Os ataques dos Estados Unidos e de Israel continuaram nesses dias. Neste sábado, a Organização de Energia Atômica do Irã denunciou um bombardeio contra a usina nuclear de Natanz, no centro do país.
Esse complexo, na província de Isfahan, abriga centrífugas subterrâneas para enriquecer urânio para o controverso programa nuclear iraniano e já havia sofrido danos na guerra de junho do ano passado.
“O complexo de enriquecimento de Natanz foi alvo de um ataque esta manhã”, afirmou a organização em um comunicado divulgado pela agência de notícias Tasnim, acrescentando que não foi detectado “nenhum vazamento de material radioativo”.
Em resposta ao ataque, a Agência Internacional de Energia Atômica pediu “contenção militar”.
- Contradições EUA-Israel -
O conflito, deflagrado em 28 de fevereiro com o ataque israelense-americano, entra neste sábado em sua quarta semana.
A guerra alcançou vários países da região e disparou os preços mundiais da energia, tanto pelos ataques iranianos a instalações petrolíferas e de gás no Golfo quanto pelo bloqueio do estreito de Ormuz.

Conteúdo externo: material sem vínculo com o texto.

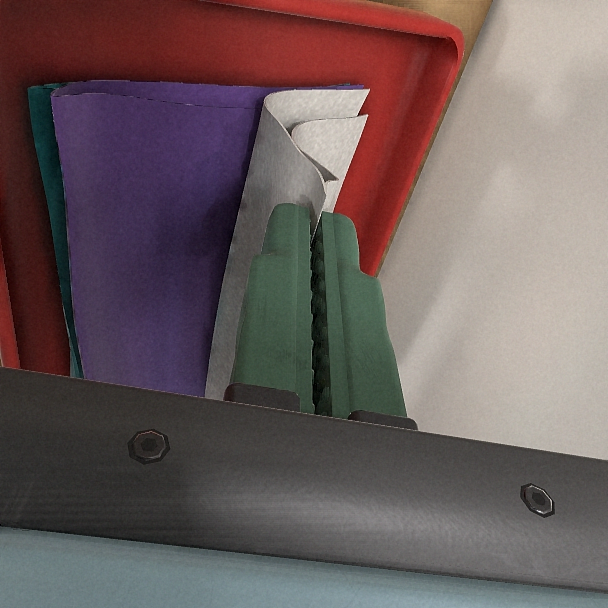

Também tensionou as relações dos Estados Unidos com seus aliados mais próximos, de quem o presidente Donald Trump exige ajuda para desbloquear essa rota por onde circulava um quinto do comércio global de hidrocarbonetos.
As mensagens do republicano sobre o conflito são ambíguas. Na sexta-feira, ele descartou inicialmente um cessar-fogo, mas depois afirmou que considerava “reduzir gradualmente” as operações contra o Irã.

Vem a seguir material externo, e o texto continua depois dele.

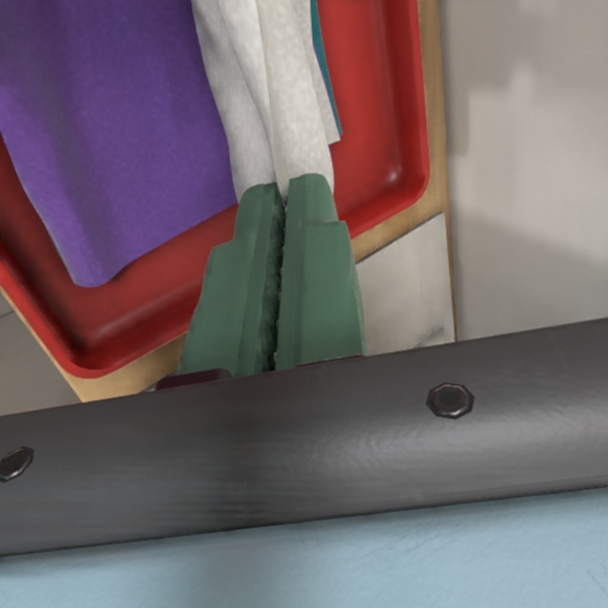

“Estamos prestes a alcançar nossos objetivos enquanto consideramos reduzir gradualmente nossos importantes esforços militares no Oriente Médio contra o regime terrorista iraniano”, escreveu em sua rede Truth Social.

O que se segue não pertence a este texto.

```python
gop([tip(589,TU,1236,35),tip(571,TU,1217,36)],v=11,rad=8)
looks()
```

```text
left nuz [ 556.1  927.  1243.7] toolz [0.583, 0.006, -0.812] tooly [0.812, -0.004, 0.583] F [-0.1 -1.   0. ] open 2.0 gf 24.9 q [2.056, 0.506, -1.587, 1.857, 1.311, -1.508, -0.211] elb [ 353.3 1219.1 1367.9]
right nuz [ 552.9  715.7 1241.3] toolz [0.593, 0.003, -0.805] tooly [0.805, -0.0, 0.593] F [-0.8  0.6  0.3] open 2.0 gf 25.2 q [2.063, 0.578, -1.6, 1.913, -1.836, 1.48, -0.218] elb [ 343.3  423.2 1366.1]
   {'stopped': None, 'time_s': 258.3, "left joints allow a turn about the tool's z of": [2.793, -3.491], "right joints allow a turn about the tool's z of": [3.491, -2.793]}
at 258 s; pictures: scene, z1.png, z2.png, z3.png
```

Mas, ao mesmo tempo, a imprensa americana informa sobre o envio de milhares de fuzileiros navais para a região, o que poderia indicar uma operação terrestre.
Além disso, o ministro da Defesa de Israel, Israel Katz, advertiu que “a intensidade dos ataques” de seu país e dos Estados Unidos contra o Irã “aumentará consideravelmente” nos próximos dias.
“Não pararemos até que todos os objetivos da guerra tenham sido alcançados”, afirmou o ministro.
- Sanções ao petróleo são suavizadas -
Para além do Golfo, a guerra também é travada no Líbano, onde o exército israelense tem realizado bombardeios regulares em resposta ao lançamento de foguetes pelo movimento pró-iraniano Hezbollah.
O exército israelense afirmou ter lançado uma onda de ataques contra “alvos da organização terrorista Hezbollah” na capital libanesa na madrugada de sábado.
No sul do Líbano, perto da fronteira, a mídia estatal informou sobre uma operação israelense “extensa” em torno da localidade de Khiam e disse que um ataque aéreo israelense matou ao menos uma pessoa.
Segundo o ministério libanês da Saúde, a guerra já deixou mais de 1.000 mortos e mais de um milhão de deslocados. E o exército israelense relatou a morte de dois de seus soldados no sul do Líbano.
Diante da crescente preocupação com os preços do petróleo e a escassez de oferta em nível mundial, o Tesouro dos Estados Unidos anunciou a suspensão temporária das sanções sobre o petróleo iraniano já carregado em navios.
A autorização permite a entrega e venda de petróleo bruto iraniano e derivados carregados em navios antes de 20 de março e estará em vigor até 19 de abril.
O conflito fez disparar os preços do petróleo, com o barril de Brent do Mar do Norte subindo mais de 50% no último mês e situando-se agora confortavelmente acima de 105 dólares por barril.